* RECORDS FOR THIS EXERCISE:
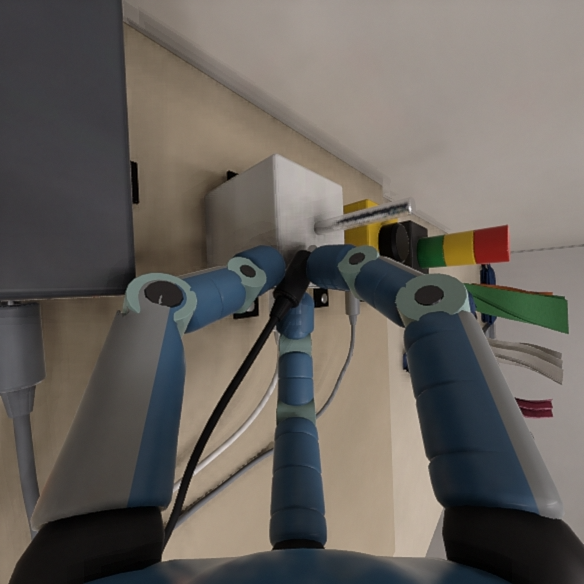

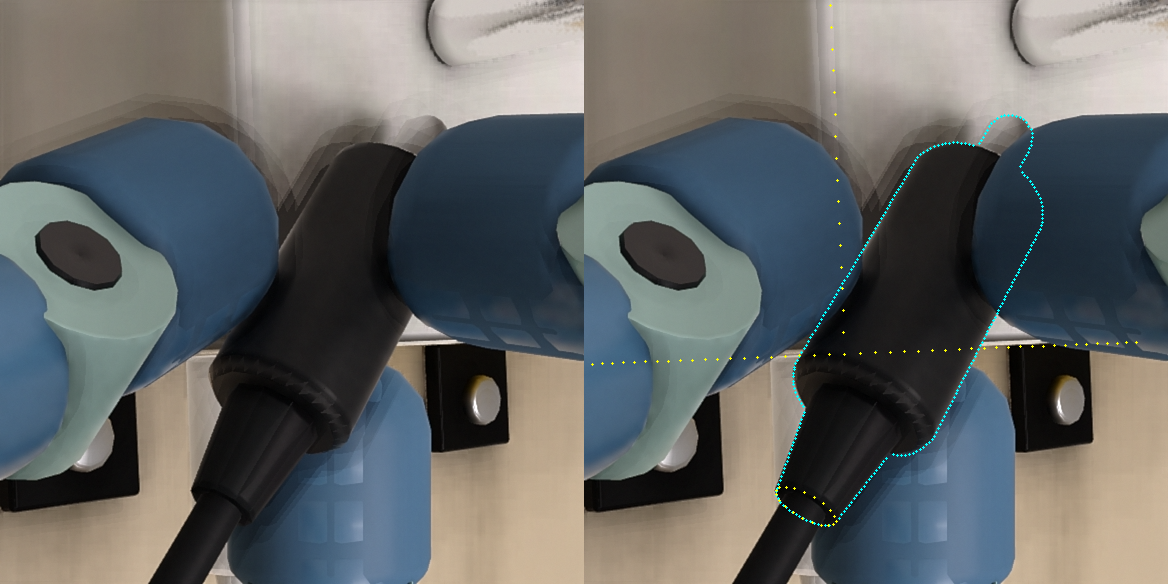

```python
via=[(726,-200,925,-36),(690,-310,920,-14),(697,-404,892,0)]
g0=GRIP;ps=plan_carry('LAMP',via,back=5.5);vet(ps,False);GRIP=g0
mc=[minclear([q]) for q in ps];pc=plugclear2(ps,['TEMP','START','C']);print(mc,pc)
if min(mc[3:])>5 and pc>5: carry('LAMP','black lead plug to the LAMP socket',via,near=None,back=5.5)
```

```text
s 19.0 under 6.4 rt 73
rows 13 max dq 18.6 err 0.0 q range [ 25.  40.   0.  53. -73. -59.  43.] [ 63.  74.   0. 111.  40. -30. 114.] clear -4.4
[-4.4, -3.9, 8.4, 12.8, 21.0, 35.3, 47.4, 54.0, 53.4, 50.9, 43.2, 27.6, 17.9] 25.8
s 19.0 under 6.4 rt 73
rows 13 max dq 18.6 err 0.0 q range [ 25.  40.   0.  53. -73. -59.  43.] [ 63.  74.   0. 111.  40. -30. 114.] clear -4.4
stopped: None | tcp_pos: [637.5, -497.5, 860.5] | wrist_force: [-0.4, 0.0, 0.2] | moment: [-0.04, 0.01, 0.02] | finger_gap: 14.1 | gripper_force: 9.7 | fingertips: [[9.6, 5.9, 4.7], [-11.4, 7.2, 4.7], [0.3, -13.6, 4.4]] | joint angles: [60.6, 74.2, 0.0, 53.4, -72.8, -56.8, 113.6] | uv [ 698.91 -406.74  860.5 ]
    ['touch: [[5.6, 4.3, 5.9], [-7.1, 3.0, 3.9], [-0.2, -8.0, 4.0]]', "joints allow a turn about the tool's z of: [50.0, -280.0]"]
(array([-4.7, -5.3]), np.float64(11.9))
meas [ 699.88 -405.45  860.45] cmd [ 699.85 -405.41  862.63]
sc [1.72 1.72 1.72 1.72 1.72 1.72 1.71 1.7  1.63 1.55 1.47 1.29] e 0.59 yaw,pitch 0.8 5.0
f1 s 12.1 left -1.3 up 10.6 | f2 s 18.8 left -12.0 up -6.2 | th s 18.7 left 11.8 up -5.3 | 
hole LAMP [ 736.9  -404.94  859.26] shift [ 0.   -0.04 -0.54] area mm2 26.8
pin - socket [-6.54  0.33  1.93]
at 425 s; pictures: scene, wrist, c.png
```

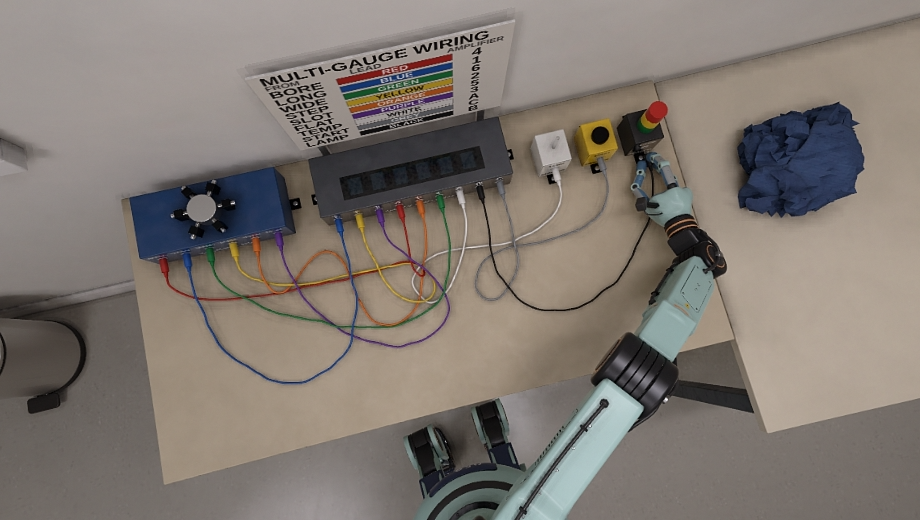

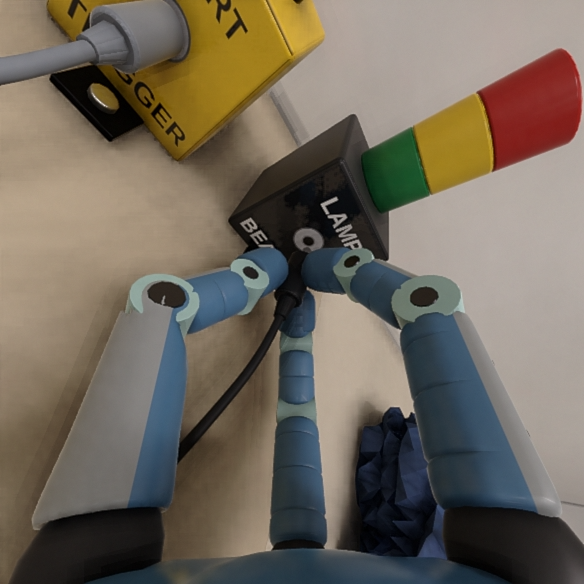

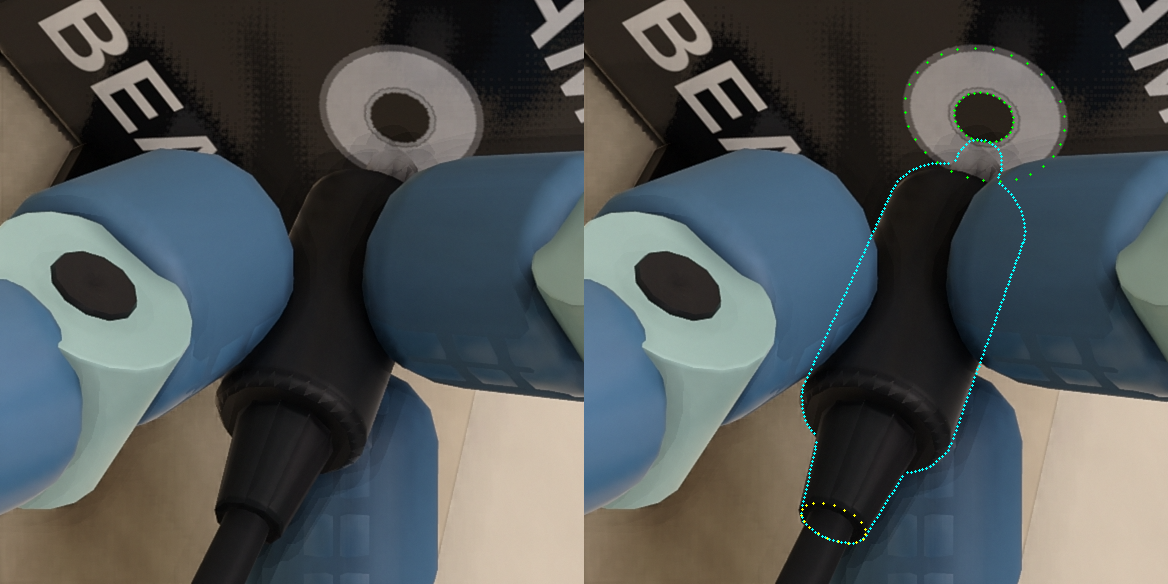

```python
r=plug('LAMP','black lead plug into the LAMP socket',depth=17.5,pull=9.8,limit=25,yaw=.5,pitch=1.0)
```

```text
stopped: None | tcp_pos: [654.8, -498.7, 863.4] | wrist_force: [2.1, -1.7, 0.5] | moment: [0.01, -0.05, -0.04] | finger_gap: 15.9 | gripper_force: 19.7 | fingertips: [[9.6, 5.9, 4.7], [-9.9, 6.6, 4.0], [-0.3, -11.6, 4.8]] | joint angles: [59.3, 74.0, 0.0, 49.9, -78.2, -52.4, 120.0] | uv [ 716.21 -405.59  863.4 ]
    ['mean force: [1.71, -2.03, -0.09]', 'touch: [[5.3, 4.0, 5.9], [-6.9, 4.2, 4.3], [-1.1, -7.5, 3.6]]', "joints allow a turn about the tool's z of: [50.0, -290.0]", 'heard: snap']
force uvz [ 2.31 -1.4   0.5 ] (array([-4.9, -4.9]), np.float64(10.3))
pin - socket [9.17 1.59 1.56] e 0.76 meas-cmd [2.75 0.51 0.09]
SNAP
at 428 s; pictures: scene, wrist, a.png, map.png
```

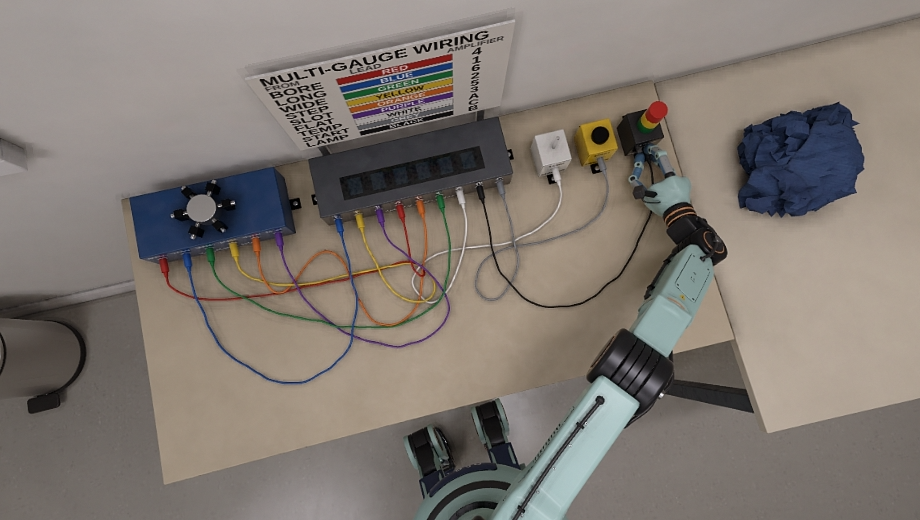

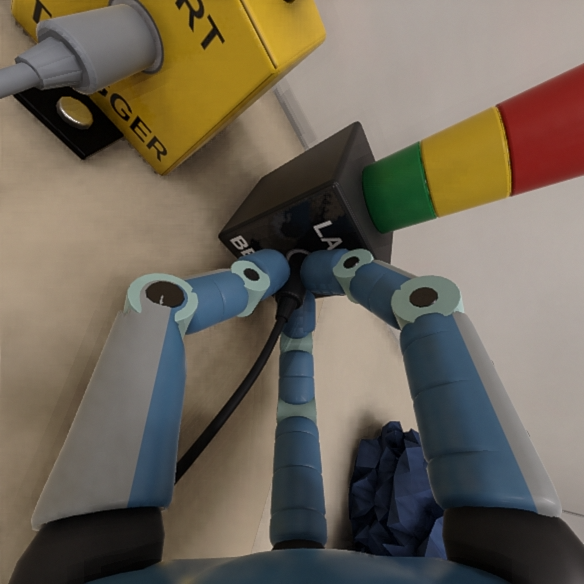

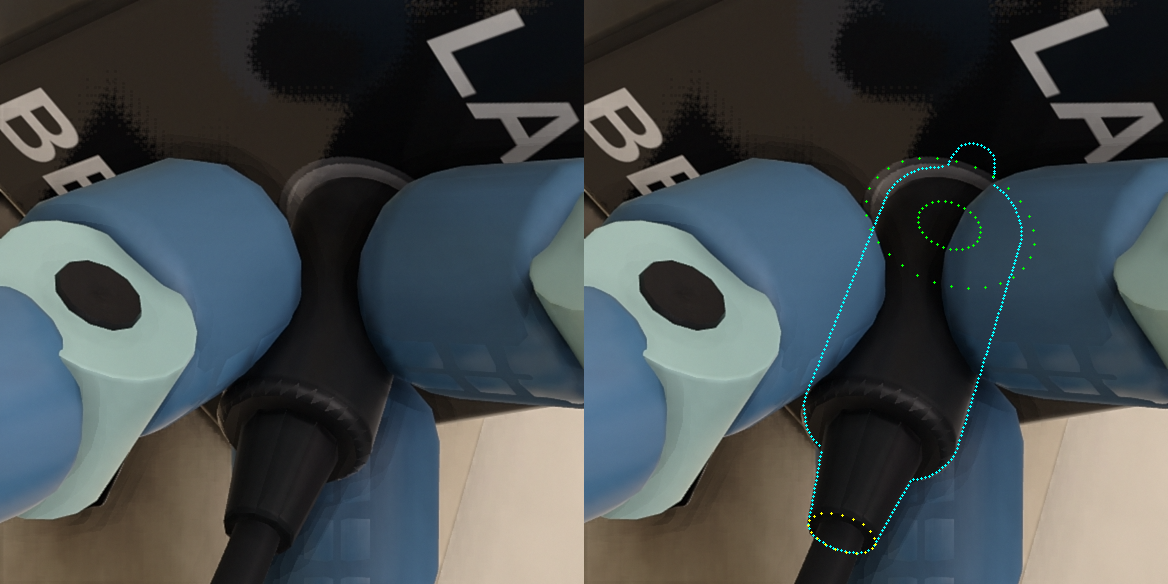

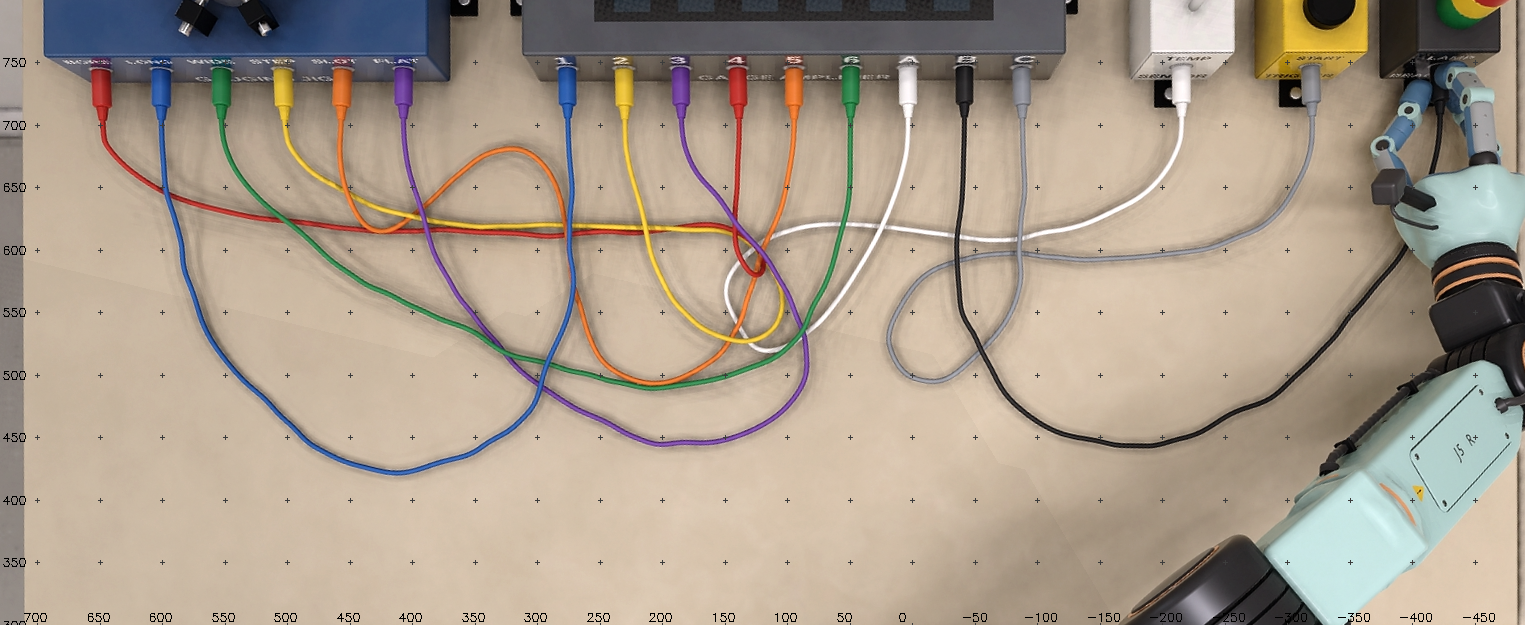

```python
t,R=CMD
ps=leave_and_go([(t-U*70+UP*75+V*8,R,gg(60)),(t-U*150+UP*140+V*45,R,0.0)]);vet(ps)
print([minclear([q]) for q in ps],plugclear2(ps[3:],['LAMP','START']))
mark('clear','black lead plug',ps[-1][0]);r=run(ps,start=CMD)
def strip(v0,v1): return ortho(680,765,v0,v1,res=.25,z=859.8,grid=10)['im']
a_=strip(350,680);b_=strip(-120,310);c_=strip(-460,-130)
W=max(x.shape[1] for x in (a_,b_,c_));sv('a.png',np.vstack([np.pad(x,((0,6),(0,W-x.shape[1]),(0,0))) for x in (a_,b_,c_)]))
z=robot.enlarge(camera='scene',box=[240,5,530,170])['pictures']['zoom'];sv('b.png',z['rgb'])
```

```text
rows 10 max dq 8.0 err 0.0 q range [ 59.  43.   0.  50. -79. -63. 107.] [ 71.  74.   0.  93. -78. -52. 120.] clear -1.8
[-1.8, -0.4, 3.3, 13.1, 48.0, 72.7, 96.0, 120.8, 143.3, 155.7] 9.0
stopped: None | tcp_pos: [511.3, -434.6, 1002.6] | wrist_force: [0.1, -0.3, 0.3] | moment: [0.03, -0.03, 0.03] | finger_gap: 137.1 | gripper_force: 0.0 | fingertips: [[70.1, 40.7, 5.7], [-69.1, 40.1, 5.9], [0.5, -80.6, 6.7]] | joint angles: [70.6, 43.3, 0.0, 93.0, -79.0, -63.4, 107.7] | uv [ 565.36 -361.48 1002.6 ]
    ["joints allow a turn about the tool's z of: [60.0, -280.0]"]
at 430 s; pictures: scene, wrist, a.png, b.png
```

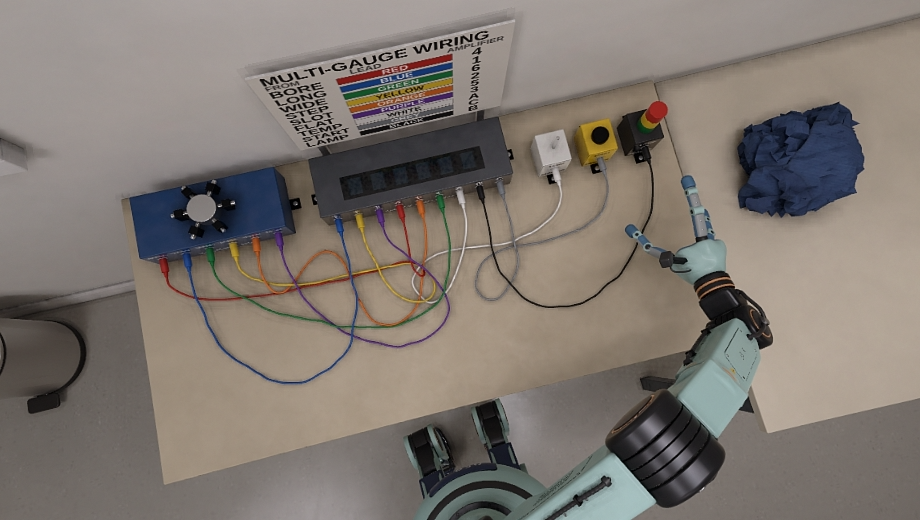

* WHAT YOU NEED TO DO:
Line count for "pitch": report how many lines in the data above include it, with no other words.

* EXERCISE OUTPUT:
2